Other companies in the mobile-based freight brokerage market include Cargomatic, Transfix, Coyote (purchased by UPS), and Keychain Logistics. Keychain, for example, offers an app that allows owner operators and fleet managers to search loads and post equipment. The company also developed a pricing algorithm to provide instant rates.

More significantly, Amazon is also building an app to match shippers and truckers that could launch by this summer. The app also will provide real-time pricing, driving directions and even things like truck-stop recommendations and routing.

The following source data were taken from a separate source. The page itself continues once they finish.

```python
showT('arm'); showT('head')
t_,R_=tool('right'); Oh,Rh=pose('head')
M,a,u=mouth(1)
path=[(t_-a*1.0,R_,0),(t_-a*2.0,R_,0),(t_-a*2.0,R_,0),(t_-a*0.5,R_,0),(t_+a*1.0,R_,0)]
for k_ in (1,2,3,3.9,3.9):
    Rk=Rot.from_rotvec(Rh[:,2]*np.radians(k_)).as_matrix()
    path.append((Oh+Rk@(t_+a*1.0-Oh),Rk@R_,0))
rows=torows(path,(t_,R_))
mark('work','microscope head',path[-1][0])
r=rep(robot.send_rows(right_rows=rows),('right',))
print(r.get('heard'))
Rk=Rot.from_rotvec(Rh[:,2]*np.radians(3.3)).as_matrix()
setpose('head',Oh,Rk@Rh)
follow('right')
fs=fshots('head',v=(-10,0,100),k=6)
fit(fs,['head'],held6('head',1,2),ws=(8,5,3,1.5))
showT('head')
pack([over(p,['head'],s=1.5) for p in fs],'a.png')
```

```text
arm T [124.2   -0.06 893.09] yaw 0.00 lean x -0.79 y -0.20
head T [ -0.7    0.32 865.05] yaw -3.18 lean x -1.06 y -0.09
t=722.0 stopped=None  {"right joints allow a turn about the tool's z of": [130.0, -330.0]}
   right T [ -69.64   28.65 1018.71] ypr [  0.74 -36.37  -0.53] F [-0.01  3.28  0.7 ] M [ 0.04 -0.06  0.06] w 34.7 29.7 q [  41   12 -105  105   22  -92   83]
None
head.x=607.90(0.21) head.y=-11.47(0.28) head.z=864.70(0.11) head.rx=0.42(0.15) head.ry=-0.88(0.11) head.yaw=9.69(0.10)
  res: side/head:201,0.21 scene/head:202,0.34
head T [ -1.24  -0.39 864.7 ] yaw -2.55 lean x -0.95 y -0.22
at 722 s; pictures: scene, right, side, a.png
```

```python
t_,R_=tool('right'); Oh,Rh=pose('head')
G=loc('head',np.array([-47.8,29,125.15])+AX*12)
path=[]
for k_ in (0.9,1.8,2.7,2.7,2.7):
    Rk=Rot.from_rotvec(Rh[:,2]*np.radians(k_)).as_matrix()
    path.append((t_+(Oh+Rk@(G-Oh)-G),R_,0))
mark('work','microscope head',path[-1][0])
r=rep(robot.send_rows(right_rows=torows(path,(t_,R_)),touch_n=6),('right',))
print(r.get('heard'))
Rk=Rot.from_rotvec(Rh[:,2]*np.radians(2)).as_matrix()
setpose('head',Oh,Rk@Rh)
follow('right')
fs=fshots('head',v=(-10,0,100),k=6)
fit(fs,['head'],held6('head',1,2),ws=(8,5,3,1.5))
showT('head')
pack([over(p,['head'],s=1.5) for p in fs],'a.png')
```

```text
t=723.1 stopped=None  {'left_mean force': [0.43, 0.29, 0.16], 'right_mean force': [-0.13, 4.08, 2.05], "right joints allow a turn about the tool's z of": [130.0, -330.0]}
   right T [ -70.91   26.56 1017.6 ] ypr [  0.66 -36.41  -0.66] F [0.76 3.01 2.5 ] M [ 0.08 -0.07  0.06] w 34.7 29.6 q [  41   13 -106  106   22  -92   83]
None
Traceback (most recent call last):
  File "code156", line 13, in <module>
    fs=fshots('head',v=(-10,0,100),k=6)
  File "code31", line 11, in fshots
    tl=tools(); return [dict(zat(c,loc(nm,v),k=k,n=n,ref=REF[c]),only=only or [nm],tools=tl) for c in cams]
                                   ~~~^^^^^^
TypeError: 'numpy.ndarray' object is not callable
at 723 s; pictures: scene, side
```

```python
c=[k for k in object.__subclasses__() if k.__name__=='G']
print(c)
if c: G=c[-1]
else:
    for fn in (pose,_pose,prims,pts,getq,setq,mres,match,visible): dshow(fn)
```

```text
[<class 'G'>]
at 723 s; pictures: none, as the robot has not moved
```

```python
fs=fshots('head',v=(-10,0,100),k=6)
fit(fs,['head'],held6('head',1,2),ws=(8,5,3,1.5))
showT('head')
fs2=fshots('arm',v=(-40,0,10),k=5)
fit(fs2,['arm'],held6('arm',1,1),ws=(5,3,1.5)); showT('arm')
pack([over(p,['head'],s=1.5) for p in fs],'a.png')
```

Amazon appears to be building its own logistics network, and has purchased trailer trucks and cargo planes. By handling its own transportation and freight brokerage, the company could avoid the typical brokerage fees, which can be as high as 15 percent or more.

In January, DHL also announced its new CILLOX platform to link shipper and carriers in Germany and elsewhere in Europe. The service provides a search and quote service, online contracting, and secure payment.

“Our main objective is to make the platform as convenient as possible in order to simplify our customer’s lives and we will continuously evolve the platform according to user needs and feedback,” says Amadaou Diallo, executive vice president of value added services and integrated logistics at DHL Global Forwarding, and CEO of CILLOX. “I’m confident we will shake up the freight forwarding business, and the digital transformation of our industry will benefit all parties involved.”

As for self-driving trucks, the notion will likely face a lot of legislative and public opposition. In part, that is due to safety fears about autonomous vehicles in general. According to a survey from AAA in March, three in four U.S. drivers feel afraid to ride in a self-driving car, and only one in five Americans say they would trust an autonomous vehicle to drive itself.

However, the long-term goal of Uber via its freight division and Otto is to establish a way to dispatch self-driving trucks to meet immediate shipping demand.